Esqueça isso: investigando como expurgamos pensamentos de nossa mente
Esquecer nem sempre é fácil. Se você já tentou apagar aquele verme irritante de sua mente ou parar de pensar se trancou a porta depois de sair de casa, sabe como pode ser perturbador pensar em algo irrelevante para a tarefa em questão.
Por Sociedade de Neurociência Cognitiva - 27/03/2023


Pixabay

Esquecer nem sempre é fácil. Se você já tentou apagar aquele verme irritante de sua mente ou parar de pensar se trancou a porta depois de sair de casa, sabe como pode ser perturbador pensar em algo irrelevante para a tarefa em questão. Embora muitos trabalhos em neurociência cognitiva se concentrem em como o cérebro humano lembra e retém informações, alguns neurocientistas cognitivos se voltaram para o esquecimento – trabalhando para rastrear exatamente como esquecemos uma informação e o que isso significa para pacientes que sofrem de distúrbios neurocognitivos.

"Pode parecer surpreendente que as pessoas possam controlar o que e como esquecem", diz Marie Banich, da Universidade do Colorado, Boulder, que está presidindo uma sessão sobre novas pesquisas sobre o esquecimento na reunião anual da Cognitive Neuroscience Society (CNS) hoje em San Francisco. "Mas o controle sobre a memória de trabalho é fundamental para alternar e repriorizar tarefas. Portanto, de muitas maneiras, não é surpreendente que tenhamos controle sobre a capacidade de remover informações do foco de nossos pensamentos".

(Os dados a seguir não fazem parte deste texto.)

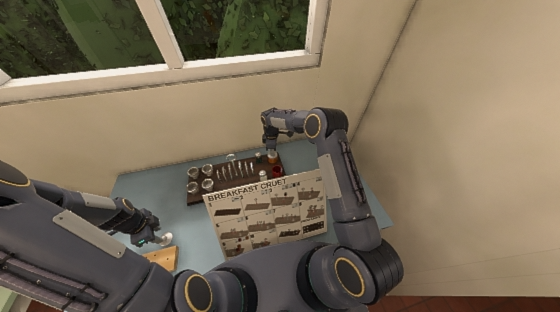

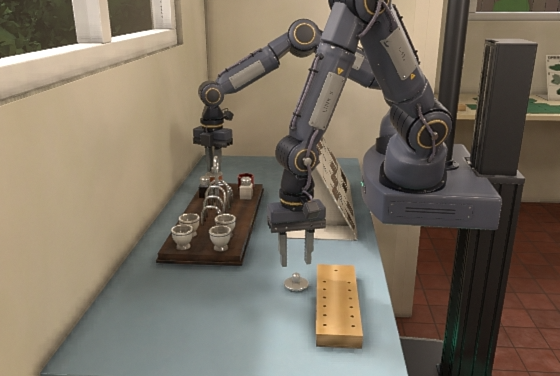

No novo trabalho que Banich e outros estão apresentando, os pesquisadores identificaram mecanismos distintos pelos quais as pessoas removem informações de sua memória de trabalho e também descobriram que o esquecimento exige muito esforço. "Descobrimos que esquecer intencionalmente informações não mais relevantes da mente é benéfico, mas não acontece automaticamente", diz Sara Festini, da Universidade de Tampa, que também apresentará novos trabalhos na conferência do CNS. A esperança é que o corpo do trabalho possa levar não apenas a uma melhor compreensão da atenção e do foco, mas também a alvos clínicos para ajudar pacientes que sofrem de distúrbios que vão desde depressão e esquizofrenia até TEPT e TDAH.

Rastreando a perda de um pensamento

Banich ficou interessado em entender o esquecimento depois de perder alguém para o suicídio. A experiência a fez pensar sobre os perigos de pensamentos intrusivos para pessoas que sofrem de depressão e distúrbios relacionados.

"O conteúdo que fica preso na mente varia em diferentes transtornos", explica Banich. Por exemplo, pessoas com esquizofrenia podem ser consumidas por pensamentos paranóicos, enquanto aqueles que têm transtorno obsessivo-compulsivo podem estar preocupados com germes, e alguém com ansiedade pode ficar preso pensando em coisas ruins que podem acontecer no futuro. "Mas é o mesmo processo", diz ela. "Os pensamentos estão girando e girando, tornando-se o foco de atenção e difícil de remover."

O que complica o tratamento desses distúrbios é o fato de que muitos dependem do autorrelato dos sintomas e, mesmo que um paciente relate melhora, ele ainda pode estar ruminando negativamente. Esse desafio levou Banich, um neurocientista cognitivo treinado, a responder à pergunta: como podemos saber se alguém realmente parou de pensar em algo?

Passo a passo, Banich e seus colegas aprenderam a rastrear o que acontece quando alguém tenta expurgar um pensamento de sua mente. Seu trabalho mais recente se baseia em trabalhos anteriores revisados ??por pares que documentaram três maneiras neurologicamente distintas pelas quais as pessoas removem informações de sua memória de trabalho: substituindo o pensamento por outra coisa, suprimindo esse pensamento ou limpando a mente de todos os pensamentos. Essa estrutura aparentemente simples levou muitos anos de trabalho, com a ajuda de imagens fMRI, aprendizado de máquina e outros avanços tecnológicos e experimentais. Tudo começou, disse Banich, com a percepção no meio de uma noite de que "podemos realmente usar a neuroimagem para verificar se alguém parou de pensar em alguma coisa".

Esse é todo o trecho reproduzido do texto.